Se un urlo c'era davvero stato.

«Di già?» esclamò Graziella, sbattendo le ciglia finte. «Non pensavo che volessi passargli il testimone tanto presto...»

«Non dire stupidaggini!» la voce dell'uomo si riempì nuovamente di esasperazione, «pensi che il mio sia un mestiere che si impara in un paio di giorni? Ci vogliono anni per capire di cosa hanno bisogno le nostre colture per prosperare e i nostri schiavi per ubbidire. Il ragazzo mi è sembrato sveglio, ma è ancora troppo influenzato dal padre.»

Kennedy Holsen sarebbe stato ospite nella tenuta Lambert due volte al mese. Camelie non aveva sentito altro. La notizia che fino a qualche ora prima avrebbe alimentato per giorni le sue fantasie, ora le gravava sul cuore come uno di quei momenti di pura umiliazione con cui l'insegnante di storia amava concludere le sue interrogazioni. Fino a quel giorno, l'incubo ricorrente di Camelie era infatti sempre stato lo stesso: rivivere all'infinito il momento agghiacciante in cui la sua mente si svuotava delle poche nozioni che aveva provato a fissare con ore di ripetizione e si riempiva delle parole lapidarie, intrise di cattiveria, con cui la De Graaf la inchiodava ogni volta alla sedia, costringendola ad abbassare lo sguardo per la vergogna. "Ci sono allievi intelligenti e allievi che si impegnano; grazie per avermi dato l'ennesima conferma che tu non appartieni a nessuna delle due categorie, Lambert". Fino a quel giorno non c'era stato niente di peggio, per Camelie, che subire gli abusi verbali della professoressa De Graaf. Fino a quel giorno.

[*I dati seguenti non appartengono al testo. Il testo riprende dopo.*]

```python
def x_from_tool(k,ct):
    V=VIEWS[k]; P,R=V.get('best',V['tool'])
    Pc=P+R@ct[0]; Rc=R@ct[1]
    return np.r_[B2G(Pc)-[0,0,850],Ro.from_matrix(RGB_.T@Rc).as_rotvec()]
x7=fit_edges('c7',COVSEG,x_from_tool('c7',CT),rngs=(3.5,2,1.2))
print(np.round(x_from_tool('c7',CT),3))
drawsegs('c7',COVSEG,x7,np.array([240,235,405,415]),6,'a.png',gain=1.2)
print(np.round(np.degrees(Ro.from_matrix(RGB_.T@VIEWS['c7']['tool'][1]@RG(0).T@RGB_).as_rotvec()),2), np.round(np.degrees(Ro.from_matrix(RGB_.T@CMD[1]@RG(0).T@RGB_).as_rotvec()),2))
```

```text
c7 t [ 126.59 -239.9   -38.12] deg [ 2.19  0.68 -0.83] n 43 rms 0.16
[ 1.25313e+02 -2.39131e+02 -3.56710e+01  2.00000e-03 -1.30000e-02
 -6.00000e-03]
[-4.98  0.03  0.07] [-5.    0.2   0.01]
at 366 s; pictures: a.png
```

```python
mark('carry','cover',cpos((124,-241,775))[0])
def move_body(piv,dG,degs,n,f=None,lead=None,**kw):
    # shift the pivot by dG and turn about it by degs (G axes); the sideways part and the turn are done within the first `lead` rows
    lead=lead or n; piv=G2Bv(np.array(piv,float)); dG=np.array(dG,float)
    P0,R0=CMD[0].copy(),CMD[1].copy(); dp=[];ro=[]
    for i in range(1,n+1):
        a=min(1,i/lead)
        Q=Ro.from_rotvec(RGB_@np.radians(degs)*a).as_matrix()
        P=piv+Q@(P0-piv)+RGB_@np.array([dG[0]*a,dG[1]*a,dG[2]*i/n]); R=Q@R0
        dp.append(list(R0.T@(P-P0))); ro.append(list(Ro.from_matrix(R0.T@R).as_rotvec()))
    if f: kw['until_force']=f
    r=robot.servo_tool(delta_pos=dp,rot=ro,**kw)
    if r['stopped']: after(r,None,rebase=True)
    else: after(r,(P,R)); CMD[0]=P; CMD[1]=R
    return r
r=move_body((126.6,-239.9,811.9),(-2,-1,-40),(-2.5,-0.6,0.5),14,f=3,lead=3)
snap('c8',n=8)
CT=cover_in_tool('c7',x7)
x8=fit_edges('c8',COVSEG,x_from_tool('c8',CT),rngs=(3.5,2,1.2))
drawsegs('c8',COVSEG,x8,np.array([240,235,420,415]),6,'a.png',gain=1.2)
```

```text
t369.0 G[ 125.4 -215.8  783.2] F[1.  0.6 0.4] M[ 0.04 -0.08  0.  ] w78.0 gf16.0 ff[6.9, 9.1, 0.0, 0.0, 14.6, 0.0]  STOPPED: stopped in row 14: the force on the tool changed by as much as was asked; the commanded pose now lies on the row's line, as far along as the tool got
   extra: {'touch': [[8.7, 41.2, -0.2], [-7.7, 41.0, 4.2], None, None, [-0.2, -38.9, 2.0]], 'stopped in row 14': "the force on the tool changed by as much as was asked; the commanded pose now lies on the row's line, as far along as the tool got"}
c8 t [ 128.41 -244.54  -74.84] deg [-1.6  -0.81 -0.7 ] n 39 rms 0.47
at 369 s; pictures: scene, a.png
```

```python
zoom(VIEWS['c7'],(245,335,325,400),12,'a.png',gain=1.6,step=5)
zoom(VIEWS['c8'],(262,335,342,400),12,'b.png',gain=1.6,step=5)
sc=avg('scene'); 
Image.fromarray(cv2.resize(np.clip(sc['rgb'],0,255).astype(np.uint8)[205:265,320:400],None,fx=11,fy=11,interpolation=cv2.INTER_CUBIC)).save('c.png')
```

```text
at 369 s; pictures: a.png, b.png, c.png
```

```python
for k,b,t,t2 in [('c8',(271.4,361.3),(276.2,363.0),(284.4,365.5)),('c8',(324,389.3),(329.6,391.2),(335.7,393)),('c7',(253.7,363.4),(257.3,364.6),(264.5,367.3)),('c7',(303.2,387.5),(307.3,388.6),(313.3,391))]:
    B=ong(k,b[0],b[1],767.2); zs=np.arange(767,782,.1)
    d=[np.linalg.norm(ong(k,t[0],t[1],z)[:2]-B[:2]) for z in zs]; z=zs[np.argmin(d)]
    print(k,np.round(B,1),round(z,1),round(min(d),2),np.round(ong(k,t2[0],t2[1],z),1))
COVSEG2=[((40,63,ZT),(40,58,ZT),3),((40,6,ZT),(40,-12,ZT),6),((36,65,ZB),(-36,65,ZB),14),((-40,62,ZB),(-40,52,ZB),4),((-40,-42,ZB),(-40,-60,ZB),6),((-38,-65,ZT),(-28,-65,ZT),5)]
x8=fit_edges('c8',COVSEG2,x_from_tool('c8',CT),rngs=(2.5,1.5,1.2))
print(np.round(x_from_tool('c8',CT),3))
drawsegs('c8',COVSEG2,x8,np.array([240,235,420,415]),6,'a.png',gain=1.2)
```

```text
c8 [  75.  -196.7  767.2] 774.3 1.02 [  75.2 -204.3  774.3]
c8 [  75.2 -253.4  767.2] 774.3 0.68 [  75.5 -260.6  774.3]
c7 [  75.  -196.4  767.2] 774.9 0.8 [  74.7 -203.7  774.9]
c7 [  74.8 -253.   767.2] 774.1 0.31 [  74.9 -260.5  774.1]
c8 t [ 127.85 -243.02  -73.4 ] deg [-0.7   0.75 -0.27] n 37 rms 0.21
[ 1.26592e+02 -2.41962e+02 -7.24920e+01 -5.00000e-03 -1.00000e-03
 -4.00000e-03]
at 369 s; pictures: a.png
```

La ragazza si avvolse nella pelliccia di zibellino. Nonostante il tepore dell'abitacolo, era infatti scossa dai brividi. Tornò a concentrarsi sul paesaggio che scorreva ipnotico sotto di loro. Non aveva idea di dove fossero esattamente, nelle terre sconfinate che portavano il suo nome; né riusciva a identificare gli alberi rachitici illuminati tetramente dalle luci della navicella. Suo padre aveva tentato in tutti i modi di farle memorizzare la mappa delle coltivazioni da cui dipendeva la loro ricchezza; per anni l'aveva martellata con domande trabocchetto, finché non si era convinto che Camelie fosse un caso perso. Il severo e impaziente Antoine Lambert aveva deciso che non valesse la pena continuare a investire tempo e speranze nella sua unica figlia.